Exopolysaccharide biosynthesis genes required for social motility in Myxococcus xanthus
Article first published online: 8 OCT 2004
Volume 55, Issue 1, pages 206–220, January 2005
How to Cite
Lu, A., Cho, K., Black, W. P., Duan, X.-y., Lux, R., Yang, Z., Kaplan, H. B., Zusman, D. R. and Shi, W. (2005), Exopolysaccharide biosynthesis genes required for social motility in Myxococcus xanthus. Molecular Microbiology, 55: 206–220. doi: 10.1111/j.1365-2958.2004.04369.x
- Issue published online: 25 NOV 2004
- Article first published online: 8 OCT 2004
- Accepted 17 August, 2004.
Social (S)-motility in Myxococcus xanthus is a flagellum-independent gliding motility system that allows bacteria to move in groups on solid surfaces. S-motility has been shown to require type IV pili (TFP), exopolysaccharide (EPS; a component of fibrils) and lipopolysaccharide (LPS). Previously, information concerning EPS biogenesis in M. xanthus was lacking.
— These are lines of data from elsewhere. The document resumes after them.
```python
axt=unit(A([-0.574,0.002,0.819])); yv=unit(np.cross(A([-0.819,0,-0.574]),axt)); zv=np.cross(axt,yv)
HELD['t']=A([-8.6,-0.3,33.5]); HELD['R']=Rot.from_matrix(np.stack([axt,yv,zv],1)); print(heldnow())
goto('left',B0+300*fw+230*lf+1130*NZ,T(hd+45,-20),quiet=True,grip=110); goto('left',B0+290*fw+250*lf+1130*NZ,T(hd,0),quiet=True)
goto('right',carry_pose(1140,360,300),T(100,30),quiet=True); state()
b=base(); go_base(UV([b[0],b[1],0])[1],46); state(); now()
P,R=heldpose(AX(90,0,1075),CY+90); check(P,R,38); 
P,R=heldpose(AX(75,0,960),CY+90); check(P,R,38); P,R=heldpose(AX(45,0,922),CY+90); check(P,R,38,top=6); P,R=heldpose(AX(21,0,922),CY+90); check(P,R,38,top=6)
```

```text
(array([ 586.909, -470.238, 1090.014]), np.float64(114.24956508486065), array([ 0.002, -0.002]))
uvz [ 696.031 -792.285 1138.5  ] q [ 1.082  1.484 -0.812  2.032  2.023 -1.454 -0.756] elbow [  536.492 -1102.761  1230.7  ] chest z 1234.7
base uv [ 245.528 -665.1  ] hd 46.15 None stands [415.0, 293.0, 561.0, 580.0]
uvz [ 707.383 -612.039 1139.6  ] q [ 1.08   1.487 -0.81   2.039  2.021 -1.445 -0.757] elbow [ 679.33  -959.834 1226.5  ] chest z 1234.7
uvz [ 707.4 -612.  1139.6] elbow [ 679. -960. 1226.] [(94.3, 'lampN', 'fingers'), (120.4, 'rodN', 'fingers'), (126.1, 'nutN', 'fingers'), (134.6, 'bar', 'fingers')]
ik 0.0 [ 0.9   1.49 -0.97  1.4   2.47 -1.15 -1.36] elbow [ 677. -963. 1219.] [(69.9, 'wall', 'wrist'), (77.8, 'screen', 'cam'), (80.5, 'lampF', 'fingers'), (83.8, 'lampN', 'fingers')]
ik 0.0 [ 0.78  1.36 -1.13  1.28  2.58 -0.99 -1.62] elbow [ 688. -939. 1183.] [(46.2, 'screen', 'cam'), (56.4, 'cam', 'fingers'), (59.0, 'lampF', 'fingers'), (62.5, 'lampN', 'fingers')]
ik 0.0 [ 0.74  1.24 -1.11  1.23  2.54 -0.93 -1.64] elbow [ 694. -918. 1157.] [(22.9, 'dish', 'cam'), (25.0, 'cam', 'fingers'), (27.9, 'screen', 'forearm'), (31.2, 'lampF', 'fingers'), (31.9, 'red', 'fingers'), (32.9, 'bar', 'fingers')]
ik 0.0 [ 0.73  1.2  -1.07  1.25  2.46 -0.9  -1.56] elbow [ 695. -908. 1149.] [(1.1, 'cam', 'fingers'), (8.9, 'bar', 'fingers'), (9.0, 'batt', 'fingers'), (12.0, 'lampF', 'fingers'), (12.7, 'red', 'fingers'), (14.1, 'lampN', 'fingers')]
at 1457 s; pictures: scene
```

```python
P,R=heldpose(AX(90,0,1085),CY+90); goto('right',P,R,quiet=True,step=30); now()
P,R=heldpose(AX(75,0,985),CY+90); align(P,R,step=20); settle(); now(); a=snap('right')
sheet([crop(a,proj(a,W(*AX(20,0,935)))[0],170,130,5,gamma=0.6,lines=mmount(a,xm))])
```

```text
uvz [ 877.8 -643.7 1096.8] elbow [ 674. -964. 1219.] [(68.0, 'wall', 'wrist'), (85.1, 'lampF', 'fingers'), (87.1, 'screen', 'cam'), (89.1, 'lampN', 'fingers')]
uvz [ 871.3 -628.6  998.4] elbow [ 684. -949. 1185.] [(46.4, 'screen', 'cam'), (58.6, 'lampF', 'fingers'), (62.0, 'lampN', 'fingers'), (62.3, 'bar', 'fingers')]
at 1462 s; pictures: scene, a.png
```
In this study, we screened 5000 randomly mutagenized colonies for defects in S-motility and EPS and identified two genetic regions essential for EPS biogenesis: the EPS synthesis (eps) region and the EPS-associated (eas) region. Mutants with insertions in the eps and eas regions were defective in S-motility and fruiting body formation. These mutants failed to bind the dye calcofluor white, indicating that they lacked EPS; however, they retained normal TFP and LPS. Analysis of the eps locus showed several open reading frames (ORFs) that encode homologues to glycosyltransferases, glucanases and EPS transporters as well as regulatory proteins; the eas locus contains two ORFs: one exhibits homology to hypothetical proteins with a conserved domain of unknown function and the other displays no apparent homology to other proteins in the database. Further genetic mutagenesis analysis indicates that the whole eps region is involved in the biosynthesis of fibrils and fibril EPS. The operon at the proximal end of the eps region was analysed by generating in-frame deletion mutations. These mutants showed varying degrees of defects in the bacterium's ability to produce EPS or perform EPS-related functions, confirming the involvement of these genes in M. xanthus EPS biogenesis.